- Born: January 30, 1655 Aix-en-Provence, Province of Provence, France
- Died: January 12, 1712 (aged 56) Espinouse
- Occupation: Public official

= Jean-Baptiste-Joseph de Coriolis de Villeneuve d'Espinouse =

French aristocrat and public official

Jean-Baptiste-Joseph de Coriolis de Villeneuve d'Espinouse (1655–1712) was a French aristocrat and public official.

==Biography==

===Early life===
Jean-Baptiste-Joseph de Coriolis de Villeneuve d'Espinouse was born in an aristocratic family on January 30, 1655, in Aix-en-Provence. His father, Pierre de Coriolis de Villeneuve d'Espinouse, served as Président à mortier of the Parlement of Aix-en-Provence in 1651, and his paternal grandfather, Honoré de Coriolis, did too in 1625, as did his paternal great-grandfather, Laurent de Coriolis de Corbières, in 1600, and his paternal great-great-grandfather, Louis de Coriolis, in 1568. His mother was named Louise d'Oraison.

===Career===
Following in his family footsteps, he served as Président à mortier of the Parlement of Aix-en-Provence from 1690 to 1694, after Joseph-Anne de Valbelle de Tourves (1648–1722) and before Silvy Raousset de Boulbon.

===Personal life===
He married Elisabeth Catherine Grimaldi.
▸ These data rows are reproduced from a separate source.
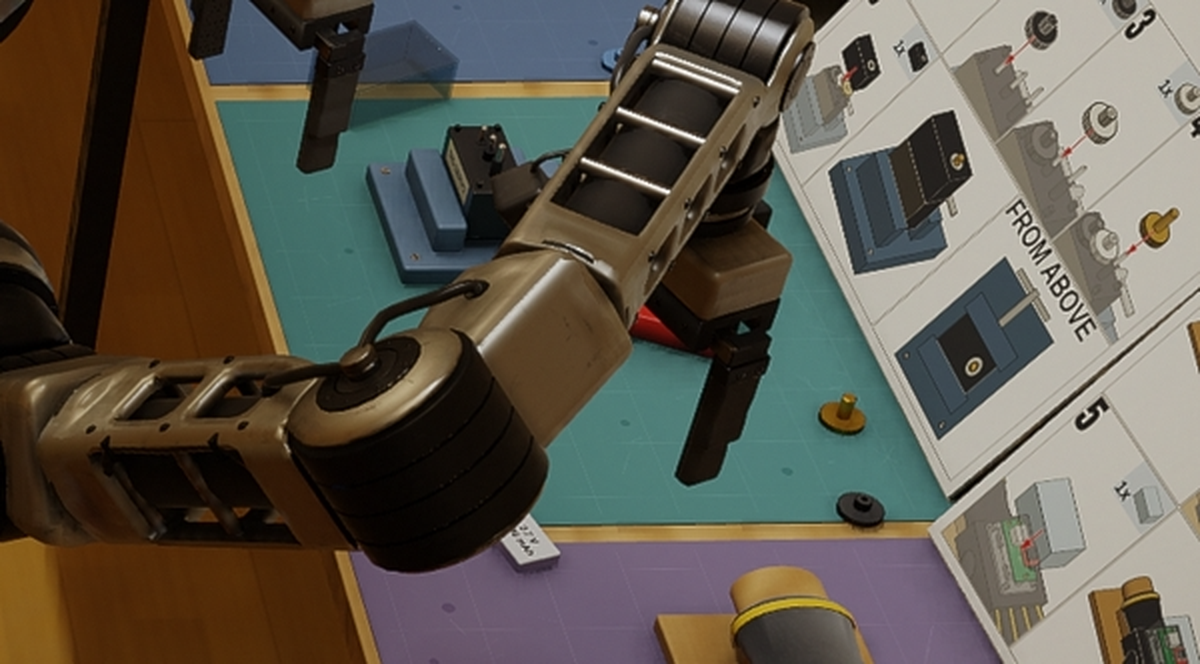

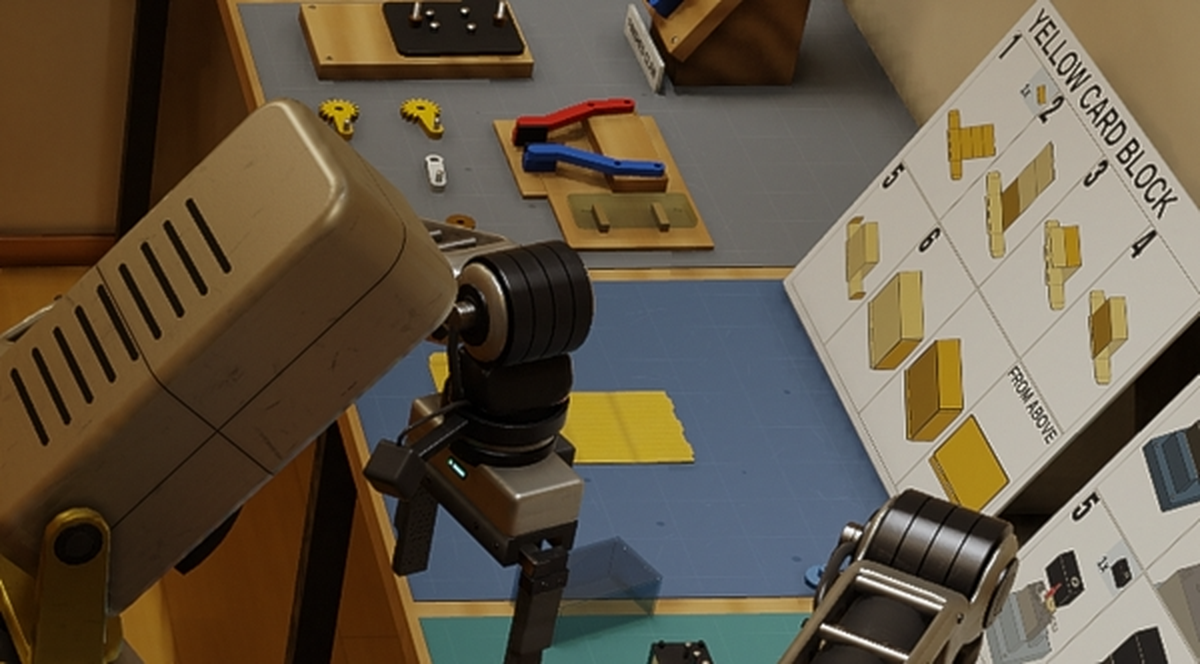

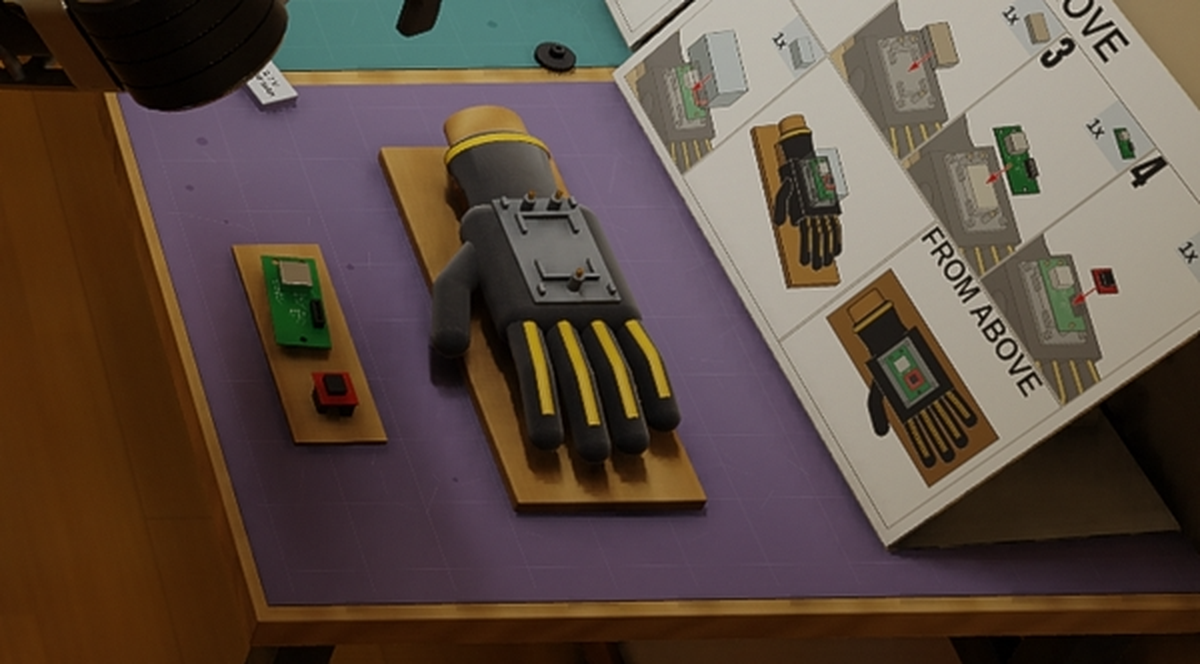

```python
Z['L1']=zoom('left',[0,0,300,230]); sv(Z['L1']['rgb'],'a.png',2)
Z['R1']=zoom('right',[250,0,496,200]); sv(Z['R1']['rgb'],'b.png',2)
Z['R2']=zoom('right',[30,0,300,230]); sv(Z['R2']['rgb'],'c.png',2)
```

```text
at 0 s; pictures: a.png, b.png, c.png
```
They had a son and a daughter:
- Pierre de Coriolis d'Espinouse (1677–1755). He married Félicité de Vintimille. They had a daughter and a son:
  - Françoise de Coriolis (1713–1737).
  - François Charles Xavier de Coriolis d'Espinouse (1719–1798). He married Charlotte de Roux de Courbons. They had:
    - Marie Agathe de Coriolis. She married Gilles François de Séran d'Andrieu. They had a son and a daughter:
      - Jean-Baptiste François de Séran d'Anglé.
      - Henriette Angélique de Séran d'Andrieu (1761–1825).
François Charles Xavier de Coriolis d'Espinouse remarried in 1759 to Antoinette de Montcalm-Gozon (1737–1799). They had a son:
    - Charles Louis Alexandre de Coriolis d'Espinouse (1770–1841). He married Henriette d'Estampes (1772–1837). They had a son and a daughter:
      - Charles Auguste de Coriolis d'Espinouse (1804–1871).
      - Marie Thérèse Calixte de Coriolis (died 1846).
- Madeleine de Coriolis. She married Jean Baptiste Toussaint d'Arnaud de Rousset. They had four daughters and two sons:
  - Magdeleine Félicité d'Arnaud de Rousset.
  - Marie Thérèse d'Arnaud de Rousset.
  - Louis Charles Marie d'Arnaud de Rousset. He married Marie Louise Gabrielle de Bruny. They had a son and three daughters:
    - Joseph François d'Arnaud de Rousset.
    - Marie Thérèse Adélaïde d'Arnaud de Rousset.
    - Madeleine Félicité d'Arnaud de Rousset.
    - Marguerite Sophie d'Arnaud de Rousset.
  - Pierre François d'Arnaud de Rousset.
  - Charlotte d'Arnaud de Rousset.
  - Marie Henriette d'Arnaud de Rousset.

He died on January 12, 1712, in Espinouse.